Illustration: Binay Sinha
The polarisation produced by the citizenship laws has resulted in some extreme actions by the state and these actions being publicised. In Hyderabad this week, the officials overseeing Aadhaar exceeded their brief and summoned over 100 people to their office on February 20 to prove their citizenship. Presumably, all of these were Muslim individuals. After this was reported, the Unique Identification Authority of India clarified and backtracked a little, saying that the individuals had been asked to come to them only in May. But the damage was done. Elsewhere, a court in Assam waved away 15 different documents, including voter ID cards and land revenue records from the 1960s, to dismiss a Muslim woman’s claim to Indian citizenship. Again, this was heavily publicised. 
In Bidar, children were interrogated over a school play on the citizenship laws, parents charged with sedition and women jailed, producing global outrage.

As a result of all this and more, in large parts of India there is heavy popular mobilisation against the NPR and the CAA. Tamil Nadu alone saw mass protests in Chennai, Tirunelveli, Vellore, Coimbatore, Thoothukudi, Tiruchi, Madurai, Salem and Krishnagiri on February 18. These were protests that in many cities required the deployment of the entire police force to manage. This is unsustainable in a country the size of India. 

The enumerators who will go door-to-door from April 1 will be low level employees, teachers and such, who will have little incentive to pursue the data collection in the face of resistance and hostility. The National Sample Survey (NSS) data is being affected by the anxieties over citizenship. In January, officials in Guntur were attacked while on a routine data collection exercise. The deputy director general of the NSS in West Bengal said data on education, sanitation and employment was difficult to gather because of “mistrust and acrimony.”
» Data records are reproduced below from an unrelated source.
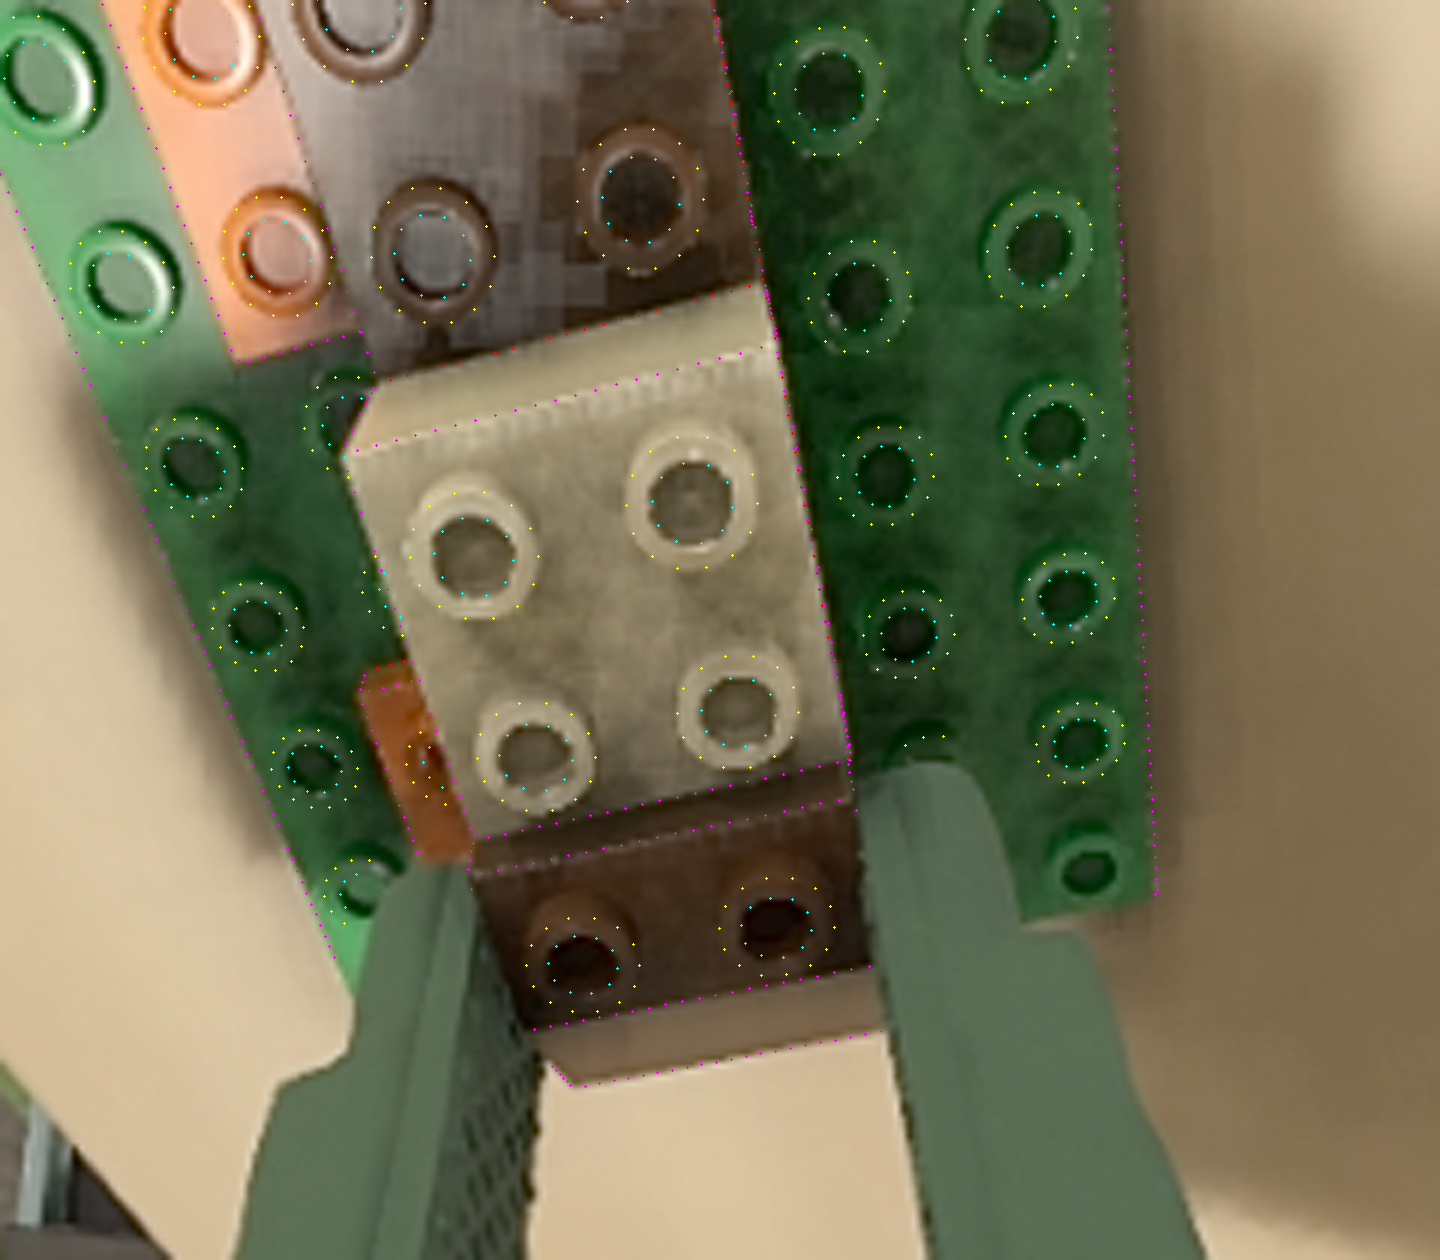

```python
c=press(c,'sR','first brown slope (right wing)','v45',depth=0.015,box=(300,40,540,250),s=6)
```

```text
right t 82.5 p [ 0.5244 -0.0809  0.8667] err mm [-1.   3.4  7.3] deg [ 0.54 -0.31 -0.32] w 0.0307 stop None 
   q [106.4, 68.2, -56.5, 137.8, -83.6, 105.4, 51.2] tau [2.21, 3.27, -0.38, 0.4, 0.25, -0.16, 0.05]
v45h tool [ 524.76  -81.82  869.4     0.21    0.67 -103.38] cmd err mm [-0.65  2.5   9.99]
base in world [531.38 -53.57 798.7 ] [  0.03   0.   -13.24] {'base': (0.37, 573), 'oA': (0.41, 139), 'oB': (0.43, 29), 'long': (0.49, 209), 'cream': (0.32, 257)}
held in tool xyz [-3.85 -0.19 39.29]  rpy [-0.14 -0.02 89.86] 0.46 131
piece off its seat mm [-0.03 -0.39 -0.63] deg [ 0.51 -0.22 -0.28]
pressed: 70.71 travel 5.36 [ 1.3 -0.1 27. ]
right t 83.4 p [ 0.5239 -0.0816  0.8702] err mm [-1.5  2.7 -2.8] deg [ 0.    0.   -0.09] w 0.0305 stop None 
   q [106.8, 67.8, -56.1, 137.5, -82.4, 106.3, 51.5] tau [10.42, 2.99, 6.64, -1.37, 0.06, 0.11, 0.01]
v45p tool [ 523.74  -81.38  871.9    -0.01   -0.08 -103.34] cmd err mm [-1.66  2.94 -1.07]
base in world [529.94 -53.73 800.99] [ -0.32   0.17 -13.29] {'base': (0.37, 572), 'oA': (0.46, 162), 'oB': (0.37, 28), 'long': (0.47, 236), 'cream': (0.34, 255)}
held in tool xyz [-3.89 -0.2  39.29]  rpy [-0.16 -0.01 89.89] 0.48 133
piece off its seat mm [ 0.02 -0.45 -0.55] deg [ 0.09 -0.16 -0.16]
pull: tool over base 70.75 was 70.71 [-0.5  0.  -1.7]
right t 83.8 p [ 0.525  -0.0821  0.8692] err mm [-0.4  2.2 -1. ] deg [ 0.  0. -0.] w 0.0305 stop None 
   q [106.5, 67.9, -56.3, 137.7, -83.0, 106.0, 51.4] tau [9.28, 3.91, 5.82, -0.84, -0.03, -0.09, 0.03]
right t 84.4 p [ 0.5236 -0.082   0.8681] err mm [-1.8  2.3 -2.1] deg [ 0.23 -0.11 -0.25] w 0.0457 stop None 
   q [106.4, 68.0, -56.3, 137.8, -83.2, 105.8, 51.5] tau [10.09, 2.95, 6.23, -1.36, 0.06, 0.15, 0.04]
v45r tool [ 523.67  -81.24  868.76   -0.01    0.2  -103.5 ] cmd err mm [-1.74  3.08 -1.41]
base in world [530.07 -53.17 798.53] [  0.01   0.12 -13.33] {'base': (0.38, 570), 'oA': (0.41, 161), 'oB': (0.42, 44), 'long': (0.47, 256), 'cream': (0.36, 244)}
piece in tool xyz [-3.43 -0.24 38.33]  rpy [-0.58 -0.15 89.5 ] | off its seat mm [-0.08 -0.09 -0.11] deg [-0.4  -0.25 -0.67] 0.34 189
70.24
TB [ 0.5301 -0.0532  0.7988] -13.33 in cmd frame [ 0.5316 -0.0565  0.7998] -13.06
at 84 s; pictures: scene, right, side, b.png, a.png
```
The former chief statistician of India Pronab Sen said that this was a new sort of problem. In an interview with The Indian Express he said that “attacks on field investigators of the NSS is not new. It has happened before, essentially when they asked questions on either household incomes or household assets… so, this has happened earlier, but not too often, because over time people got fairly comfortable knowing that NSS surveys happen.” He added that this time it was different. 
“First, you are going to have the population register starting with the (Census) house-listing operations. The house-listing operation is a key step in our critical analysis because that’s the basis on which the entire country is divided into enumeration blocks and then, the Census enumerators are given specific enumerator blocks. So, the enumeration blocks are at the heart of the Census operation. If you have problems in getting that done and if you get resistance to that, the Census is in deep trouble.” 

He said that we “may well have a situation where you are unable to do the Census properly and if the Census is not done properly, then for the next 10 years, no household survey would be reliable because all household surveys rely on the Census as the frame. If this (Census) runs into problems, and there’s a danger that it might, then for the next 11 years, you are in trouble”. 

What is at stake is credible data for a decade. The state will exhaust itself trying to implement something for which there is no demand from any section, which has resistance from not just parts of the polity, including opposition states, but also mass mobilisation of the sort we have not seen in a long time.

We have not even considered the fact that powerful voices around the world, including the United Nations Secretary General, elements within the European Union and the United States Congress, are concerned and vocal about what is happening in India.

It doesn’t make sense for the government to push through with the NPR exercise in these circumstances and the sooner it realises this and makes it public, the better.